I do feel like every time I go through this type of hangover, it does serve a purpose. It pushes me a little closer to giving it up altogether.  I see that light down the road, I just can't seem to get to it.  Its more like I feel it down there - calling to me - pulling at my heart.  I am 47 yo and sometimes I wonder what my purpose is? What is my message to the world? What will be my legacy? What kind of a difference can I make? Maybe sobriety could be it. I could be the inspiration for my family and friends that it can be done with grace, dignity and joy. That I could be completely sober and be at peace, grateful and full of love. Sometimes I truly believe in my heart that the light way down there is where I will eventually wind up. I guess the question is how many ditches do I have to climb out of before I make it?  That, I guess, is only for me to decide.

Sunday, August 23, 2015

Deep dark hole



Deep dark hole is what I google searched this morning.  I feel like total dog shit this morning.  When I woke up, after 4 hours of drunken sleep, I thought about the percocets in my closet.  We have a bunch since my dh has had a couple surgeries and he never takes them.  I thought, "Mabye I should just take a couple to put me to sleep for a few hours until the hangover wears off."  That is how desperate I am for this day to be over.  That is just a sad existence.  I didn't and won't take them but it kinda scared me that I even thought about it.  Another thing that entered my mind is that I could see how people (I was specifically thinking about celebrities like Robin Williams, Whitney Houston and her daughter, Michael Jackson) could actually just take a handful to make the pain and suffering end for that moment.  I bet they weren't thinking about not being around ever again, but that they just wanted relief from the physical, emotional, debilitating, devastating anguish they were feeling right in that moment.  That thought also scared me a little.

Well..I'm not going to do that...I have too much to live for...I'm going to eat something and go back to bed. I just wanted to at least record how I am feeling today. When I do try to get my shit together, it helps me go back and read how bad I was feeling.

Thursday, August 20, 2015

Loss of stamina



Man, this going back to work thing (teacher) is a killer!  I am exhausted at the end of every day! I really need to get my stamina back up.  I know that is not going to happen if I drink too much this weekend.

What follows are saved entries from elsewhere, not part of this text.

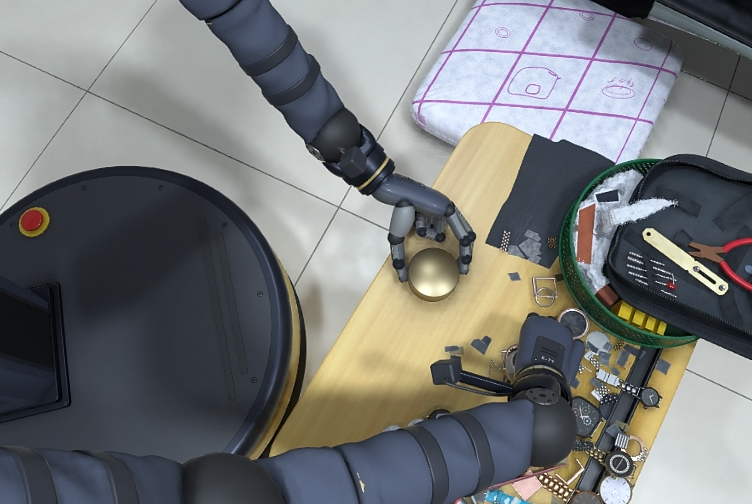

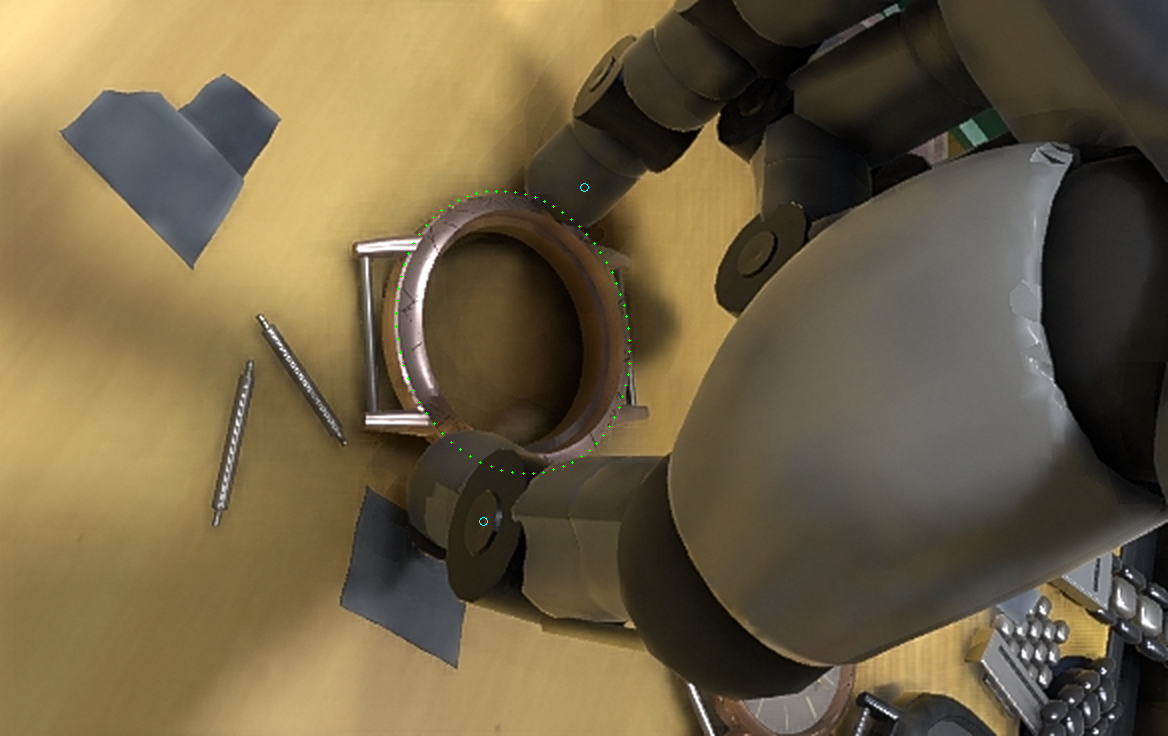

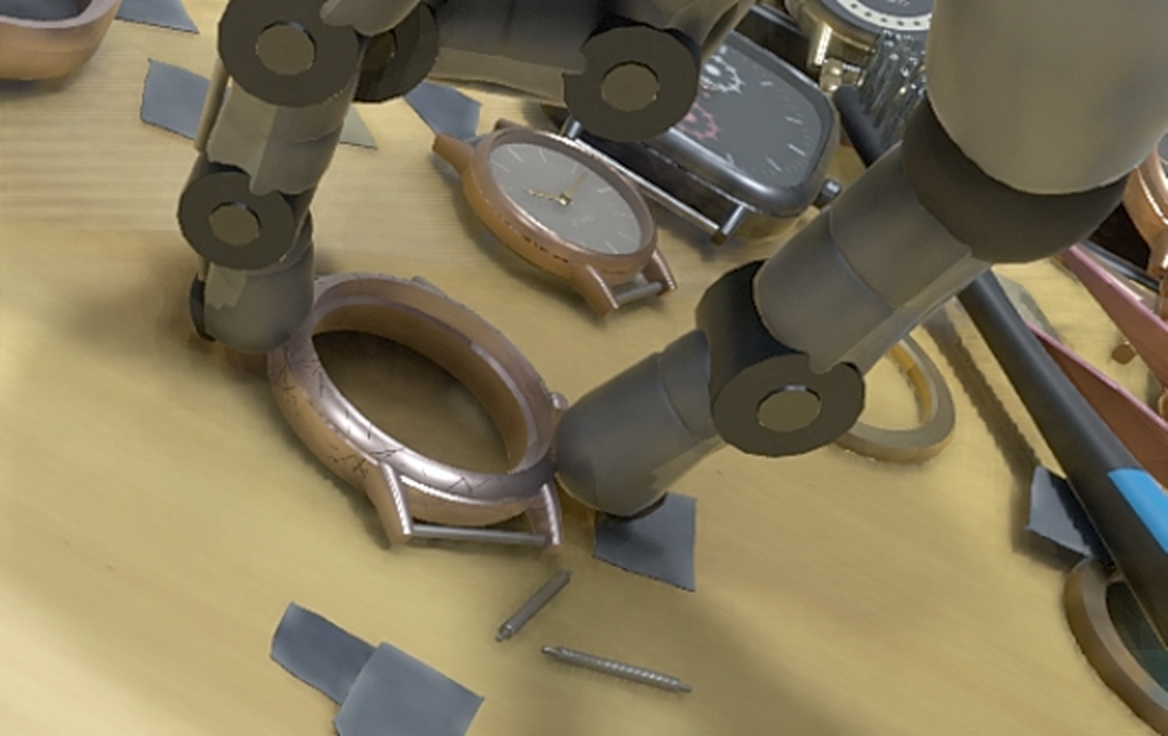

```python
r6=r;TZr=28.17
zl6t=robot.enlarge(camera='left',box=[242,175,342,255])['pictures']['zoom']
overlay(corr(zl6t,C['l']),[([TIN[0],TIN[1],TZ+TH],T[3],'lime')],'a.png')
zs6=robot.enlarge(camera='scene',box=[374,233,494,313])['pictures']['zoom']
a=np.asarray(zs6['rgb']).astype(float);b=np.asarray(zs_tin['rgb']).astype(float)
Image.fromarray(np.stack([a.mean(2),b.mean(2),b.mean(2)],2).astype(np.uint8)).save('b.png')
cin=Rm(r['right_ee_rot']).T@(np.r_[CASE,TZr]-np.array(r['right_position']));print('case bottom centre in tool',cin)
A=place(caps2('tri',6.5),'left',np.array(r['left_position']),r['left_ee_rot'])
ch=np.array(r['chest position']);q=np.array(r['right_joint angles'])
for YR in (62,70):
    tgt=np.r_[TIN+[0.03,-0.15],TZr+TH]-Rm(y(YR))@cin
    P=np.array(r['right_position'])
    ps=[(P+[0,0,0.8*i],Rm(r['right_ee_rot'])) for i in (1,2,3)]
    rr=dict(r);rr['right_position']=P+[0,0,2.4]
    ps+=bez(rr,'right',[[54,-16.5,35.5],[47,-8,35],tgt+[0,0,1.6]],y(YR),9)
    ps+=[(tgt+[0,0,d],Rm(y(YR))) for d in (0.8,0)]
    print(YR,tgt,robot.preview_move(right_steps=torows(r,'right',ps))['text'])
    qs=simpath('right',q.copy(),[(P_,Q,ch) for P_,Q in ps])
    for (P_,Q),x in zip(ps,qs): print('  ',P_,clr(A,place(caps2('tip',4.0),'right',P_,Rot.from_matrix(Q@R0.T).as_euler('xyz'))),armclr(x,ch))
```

I am tired of myself. All this internal conflict, fighting, drama I have with this drug. Am I going to drink? How much? When? With who? It all usually starts on Thursday night.  I start making my weekend plans.  Already I have a family dinner this weekend and I know that I purposely made it for Saturday instead of Sunday so I could drink.  I can't change the date now so I am just going to have to remind myself that over drinking this weekend is not going to help my stamina at all. In fact, it will make it worse next week.

I am not going to drink anything on Friday or Sunday and limit my drinking Saturday to 3 glasses of wine at the most.  I am going to make sure to take my naltrexone and try to delay the first glass of wine for as long as possible.I am also going to send any left over wine home with my sisters so I am not tempted to drink it on Sunday.

As I type this plan I feel a sense of anxiety, right in my throat.  I can't explain it - this I now I 'm going to want to drink and and going to anyway. I just felt myself sigh.....with this sense of "Yeah right! You and your big plans. I don't even know why you bother anymore. You never honor your commitments anyway."

Well...that's depressing

Sunday, August 16, 2015

Fail



Well, I drank too much last night and have a hangover.....not much else to say.

I don't know why I keep putting all of these promises to myself on this blog when I don't seem to be able to keep any of them.  Just ridiculous....

Wednesday, August 12, 2015

“Love of comfort is the enemy of greatness” – Todd Henry.




I was listening to someone talk about a presentation they attended from Todd Henry.  He talked about the 7 sins of mediocrity.  I think I am going to order this book and read it.  It talks a lot about ego, fear of the unknown and the need to stay comfortable as roadblocks to true change in our lives.

These sins are:

AIMLESSNESS: The book's chapter "Define Your Battles" helps you identify what you will stand for.
BOREDOM: "Be Fiercely Curious" provides several strategies to avoid "busy boredom," including what he calls a "bliss station."
COMFORT: "Step Out of Your Comfort Zone" helps you establish a new vector and set step, sprint, and stretch goals on your new course.
DELUSION: "Know Yourself" helps you identify what truly resonates with you and what unique contribution you alone are capable of pursuing.
EGO: "Be Confidently Adaptable" helps you prevent an inflated ego from stalling progress on your most important work.
FEAR: "Find Your Voice" helps you take small, calculated risks every day.
GUARDEDNESS: "Stay Connected" helps you maintain productive collaboration rather than closing off from relationships when things get busy.

In some areas in my life I think I am stuck in mediocrity of this fight with alcohol because my ego tells me I can successfully moderate, my guardedness keeps me from showing my true self to people, my need for comfort makes the challenges of sobriety too much to handle and my fear of never drinking again, not fitting in, looking weird, not having friends, not enjoying vacation, never having fun keeps me from total sobriety.

I am still feeling this morning that my life can have a greater purpose.

Love of comfort is the enemy of greatness” – Todd Henry.